La trama è semplice, quasi da film di serie B: un gruppo di turisti si reca su un'isola greca apparentemente deserta. Ben presto, scoprono che l'isola è in realtà abitata da un uomo, l'unico sopravvissuto a una tragedia, che è diventato un cannibale per la fame e la disperazione. Il film si concentra sulla tensione crescente e sulla lotta per la sopravvivenza dei protagonisti, che vengono braccati e uccisi uno dopo l'altro in modi brutali. La regia di D'Amato, pur con un budget limitato, riesce a creare un'atmosfera inquietante e claustrofobica, sfruttando al meglio le location naturali e le ambientazioni fatiscenti dell'isola.

Il vero punto di forza di Antropophagus risiede nelle sue scene gore, che sono ancora oggi considerate tra le più estreme e disturbanti della storia del cinema. Il film è famoso per due scene in particolare: la prima, in cui l'assassino uccide una donna incinta e le strappa il feto per mangiarlo, e la seconda, in cui un personaggio viene sventrato e il suo intestino viene consumato. Queste sequenze, realizzate con effetti speciali artigianali ma efficaci, hanno garantito al film la sua fama e il suo status di cult. Nonostante il basso budget, D'Amato dimostra una certa "furbizia registica" e una predilezione per l'orrore viscerale.

Tuttavia, il film non è esente da difetti. La sceneggiatura, pur avendo un'idea di base intrigante, è spesso debole e presenta buchi narrativi. I personaggi sono poco sviluppati e fungono per lo più da carne da macello, rendendo difficile per lo spettatore provare empatia per la loro sorte. Dal punto di vista tecnico, il film risente della sua natura low-budget: la fotografia è grezza e la recitazione, ad eccezione della performance inquietante di George Eastman, è spesso amatoriale. I dialoghi sono ridotti al minimo e la narrazione procede in modo un po' claudicante, soprattutto nella parte centrale.

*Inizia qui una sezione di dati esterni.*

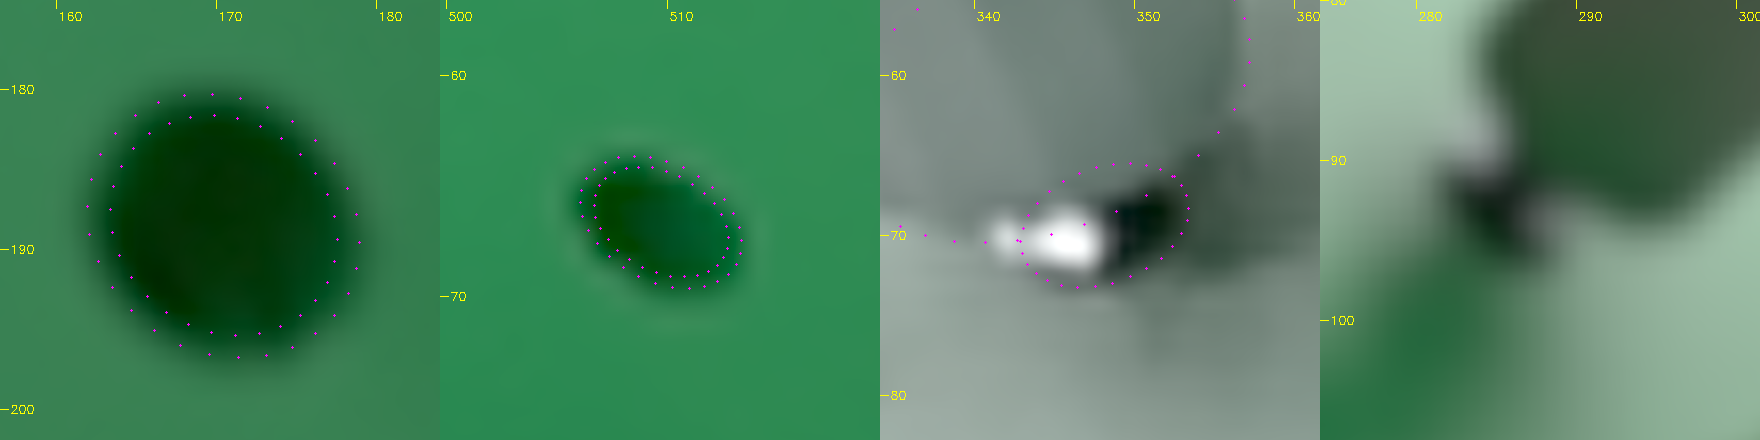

Antropophagus è un film che divide: c'è chi lo considera un capolavoro del cinema horror italiano e un'icona del genere splatter, e chi lo liquida come un prodotto di bassa lega. È indubbio che non sia un film per tutti, e la sua brutalità ha scosso e continua a scuotere gli spettatori. Tuttavia, non si può negare la sua importanza storica nel panorama del cinema bis e la sua influenza su molti registi horror successivi. Per i fan del genere, Antropophagus è un'esperienza da non perdere, a patto di essere preparati a una visione cruda e senza compromessi. È un film che, nel bene e nel male, ha lasciato un segno indelebile.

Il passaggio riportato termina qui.